Environment Requirements

To get started, ensure you have Conda installed on your system and follow these steps to set up the environment:

conda create -n SparseTSF python=3.8
conda activate SparseTSF
pip install -r requirements.txt

Data Preparation

All the datasets needed for SparseTSF can be obtained from the Google Drive provided in Autoformer. Create a separate folder named ./dataset and place all the CSV files in this directory. Note: Place the CSV files directly into this directory, such as "./dataset/ETTh1.csv"

Training Example

You can easily reproduce the results from the paper by running the provided script command. For instance, to reproduce the main results, execute the following command:

sh run_all.sh

Similarly, you can specify separate scripts to run independent tasks, such as obtaining results on etth1:

sh scripts/SparseTSF/etth1.sh

Usage on Your Data

SparseTSF relies on the inherent periodicity in the data. If you intend to use SparseTSF on your data, please first ascertain whether your data exhibits periodicity, which can be determined through ACF analysis.

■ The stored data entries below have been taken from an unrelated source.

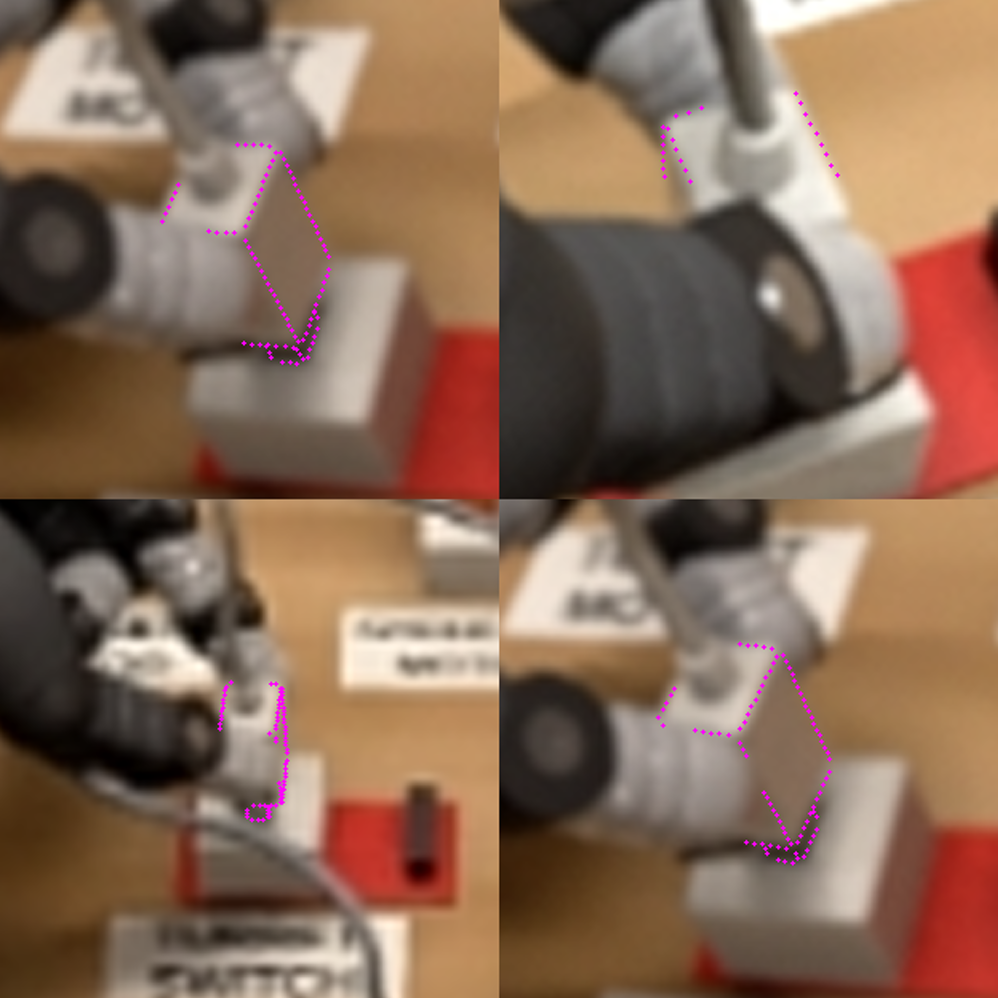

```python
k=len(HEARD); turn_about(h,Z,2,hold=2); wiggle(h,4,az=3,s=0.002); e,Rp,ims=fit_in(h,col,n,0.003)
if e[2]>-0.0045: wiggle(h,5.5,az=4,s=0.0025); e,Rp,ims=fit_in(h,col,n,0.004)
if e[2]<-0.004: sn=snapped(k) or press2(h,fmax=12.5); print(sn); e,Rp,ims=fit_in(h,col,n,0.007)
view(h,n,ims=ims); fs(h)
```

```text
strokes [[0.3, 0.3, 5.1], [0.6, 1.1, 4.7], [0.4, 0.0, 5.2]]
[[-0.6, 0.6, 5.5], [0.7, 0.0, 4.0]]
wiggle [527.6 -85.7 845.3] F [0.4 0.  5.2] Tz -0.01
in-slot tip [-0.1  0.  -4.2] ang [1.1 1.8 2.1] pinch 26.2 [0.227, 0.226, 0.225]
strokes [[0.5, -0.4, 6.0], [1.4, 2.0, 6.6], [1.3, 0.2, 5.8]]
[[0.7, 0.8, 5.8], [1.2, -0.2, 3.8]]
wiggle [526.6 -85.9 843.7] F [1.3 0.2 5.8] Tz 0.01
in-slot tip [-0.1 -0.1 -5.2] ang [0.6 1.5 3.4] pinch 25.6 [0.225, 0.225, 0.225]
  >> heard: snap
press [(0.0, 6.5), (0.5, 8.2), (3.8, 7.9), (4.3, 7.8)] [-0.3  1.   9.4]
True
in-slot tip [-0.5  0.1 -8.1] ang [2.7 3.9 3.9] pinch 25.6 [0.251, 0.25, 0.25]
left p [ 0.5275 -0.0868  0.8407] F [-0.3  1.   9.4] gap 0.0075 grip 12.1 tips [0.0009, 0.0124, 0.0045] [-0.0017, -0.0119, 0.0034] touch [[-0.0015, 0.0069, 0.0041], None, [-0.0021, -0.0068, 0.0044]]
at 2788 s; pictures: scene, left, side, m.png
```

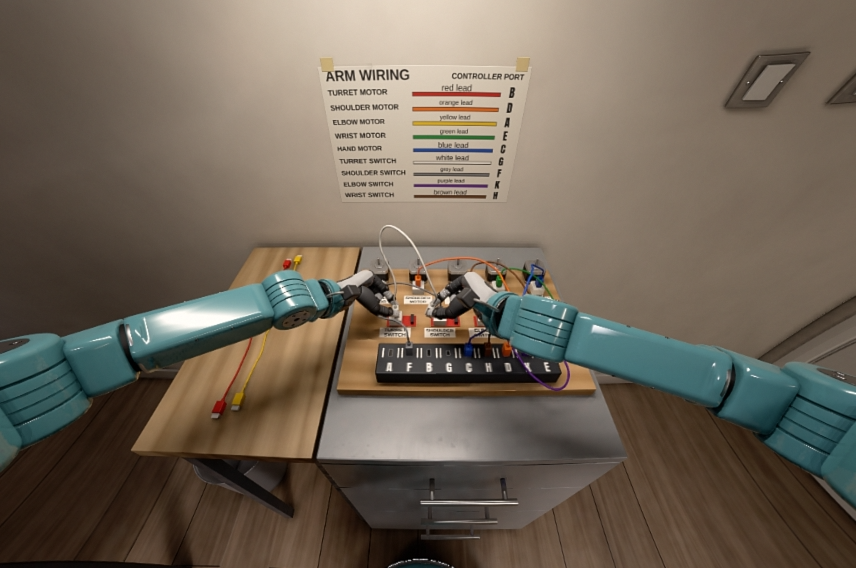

We provide an example in the ACF_ETTh1.ipynb notebook to determine the primary period of the ETTh1 dataset. You can utilize it to ascertain the periodicity of your dataset and set the period_len parameter accordingly. Alternatively, you can set it to [2-6] when the period length is excessively large, as mentioned earlier.

Further Reading

The objective of this work is to explore an ultra-lightweight yet sufficiently powerful method to be applicable in edge scenarios with limited resources and small datasets for transfer learning and generalization.

If you seek higher predictive performance, we recommend our alternative work, SegRNN, which is an innovative RNN-based model specifically designed for LTSF. By integrating Segment-wise Iterations and Parallel Multi-step Forecasting (PMF) strategies, SegRNN achieves state-of-the-art results with just a single layer of GRU, making it extremely lightweight and efficient.

Citation

If you find this repo useful, please cite our paper.

@article{lin2024sparsetsf,
  title={SparseTSF: Modeling Long-term Time Series Forecasting with 1k Parameters},
  author={Lin, Shengsheng and Lin, Weiwei and Wu, Wentai and Chen, Haojun and Yang, Junjie},
  journal={arXiv preprint arXiv:2405.00946},
  year={2024}
}

Full results

There was a longstanding bug in our current framework where the last batch of data was discarded during the testing phase (i.e., drop_last = False). This might have affected the model's performance, especially when using a large batch size on small datasets. We have now fixed this issue (see data_provider/data_factory.py and exp/exp_main.py).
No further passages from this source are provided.